The company was one of a very small number that had good news to report, as demand for products in a variety of categories increased significantly as the pandemic wore on.
Total revenue came in at $137.7 billion, which represents a 5.6 percent/$7.4 billion increase year over year.
If currency is not considered, the increase in total revenue would be 7.5 percent or $140.2 billion. One of the most remarkable figures was 97 percent growth in eCommerce sales for Walmart’s US division and a 39 percent increase in ecommerce sales for the Sam’s Club division.
True, international sales did go down by $2.4 billion to $27.2 billion, which is a decrease of 6.8 percent. However, management appeared relatively unconcerned by this component of the company’s overall financial state.
Walmart reported that it has been able to increase its gross profit by focusing on sales of high-margin items. It is reducing reliance on price markdowns to attract customers, which has contributed to stronger profits.
Perhaps more importantly, Walmart benefited enormously from the distribution of economic stimulus checks. Many recipients of these funds chose to stretch their dollars farther by making their purchases at Walmart, which offered a nice boost to top line results.
Finally, Walmart made an announcement that was particularly impactful given the rash of dividend decreases across the market. The company stated it will increase dividends for its shareholders in the third quarter, marking 47 consecutive years of growing income for investors.
Walmart’s next earnings report is expected on November 17th, 2020, and investors are anxiously awaiting an update. Has Walmart carried its second quarter success through to another quarter?
Is Walmart Valuation Too High?
After second quarter earnings were announced, share prices dropped a bit, which surprised some investors. After all, the report was nearly all positive, and the company made it quite clear that it was pandemic-proof.

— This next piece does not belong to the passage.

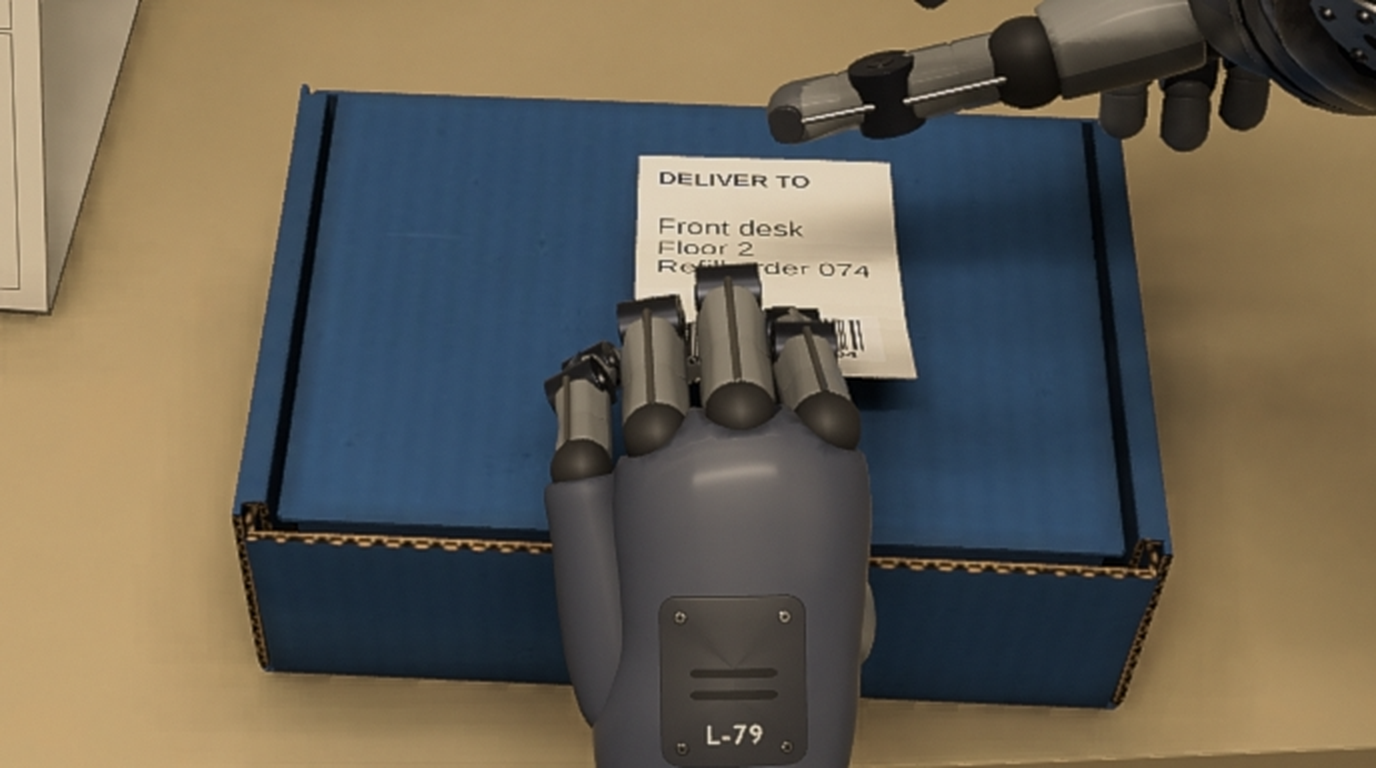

The drop appeared to be based on concerns that Walmart’s valuation was too high, and certain shareholders were concerned that the company would be unable to maintain its momentum through the second half of the year. However, those concerns appear unfounded.
First, the pandemic-related boost in sales likely carried through the third quarter – we’ll know for sure in mid-November. While stay-at-home and quarantine orders have relaxed somewhat, the situation is far from business as usual.
Second, concerns about an unreasonably high valuation did not consider the introduction of Walmart+. This membership program is taking Walmart into entirely new territory that promises to push sales higher in coming months.
As of late October, Walmart’s price-to-earnings ratio is a reasonable 23.15. While it might be a bit costly from some perspectives, most investors and analysts agree that this price accurately reflects the company’s growth prospects.
Will Walmart Stock Drop?
Every stock has its ups and downs, and Walmart is no different. Though it is on a strong upward trajectory, there are no guarantees that share prices will remain steady if there is additional political or pandemic-related turmoil.
The real question isn’t “will Walmart stock drop”, but instead, “when Walmart stock drops, will it stay down?”
It appears that it will not. With the information available right now, the consensus is that Walmart stock will ultimately increase in value, though there may be a few dips along the way.
Is Walmart Stock Overvalued? The Bottom Line
The bottom line is that while Walmart stock is reaching new heights, it does not appear to be overvalued. The company has a long history of rapid growth, and that growth is expected to continue, both short-term and long-term.
To some extent, Walmart’s share price accounts for the growth that is predicted in coming months, though many believe current prices don’t reflect the company’s full potential. If you share that perspective, Walmart is a smart buy at today’s prices, as the per-share cost is more likely to increase than decrease.